Fruto de ese interés cada vez más extendido ha sido la notable expansión registrada por la evaluación educativa en los últimos veinticinco años.

Sin necesidad de remontarse a las primeras etapas en el desarrollo de la evaluación como disciplina y como práctica profesional, baste recordar el fuerte impulso que recibió en los Estados Unidos durante los años sesenta, primero como consecuencia de la aprobación de la Primary and Secondary Education Act en 1965, gracias a una enmienda encaminada a asegurar la evaluación de los programas puestos en práctica en aplicación de la misma, y posteriormente bajo la influencia de los debates generados por la publicación del Informe Coleman, en 1968.

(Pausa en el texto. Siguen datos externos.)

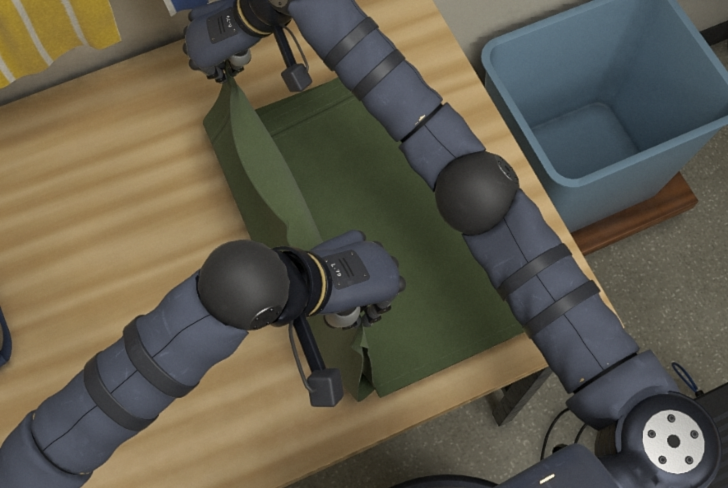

La demanda de respuestas objetivas y fiables a las cuestiones suscitadas acerca del sistema educativo estadounidense favoreció la canalización de notables recursos económicos hacia las actividades de evaluación, produciendo como consecuencia un gran impacto sobre su desarrollo académico y profesional. La evaluación educativa experimentaría así un apreciable desarrollo a partir de finales de la década de los sesenta, cuya influencia se haría sentir progresivamente en otros países.

Mientras en los Estados Unidos se producía ese proceso, en el ámbito internacional se ponían en marcha otras iniciativas que se orientaban en la misma dirección. Entre ellas cabe destacar, por su envergadura y por su extensión temporal y geográfica, la constitución de la International Association for the Evaluation of Educational Achievement (I.E.A.), dedicada a promover y realizar estudios internacionales de evaluación educativa (Degenhart, 1990). Su noción del mundo como un «laboratorio educativo», cuya formulación se debe en buena medida a Torsten Husen, se reveló fructífera y capaz de inspirar un importante número de proyectos. El interés antes mencionado por la evaluación se ha manifestado también en este ámbito: si en los primeros estudios realizados en los años sesenta y setenta el número de participantes oscilaba entre seis y quince países, en los más recientes (Reading Literacy Study y Third International Mathematics and Science Study) toman parte entre treinta y cuarenta. No es casual que la práctica totalidad de los países desarrollados participen en la Asociación.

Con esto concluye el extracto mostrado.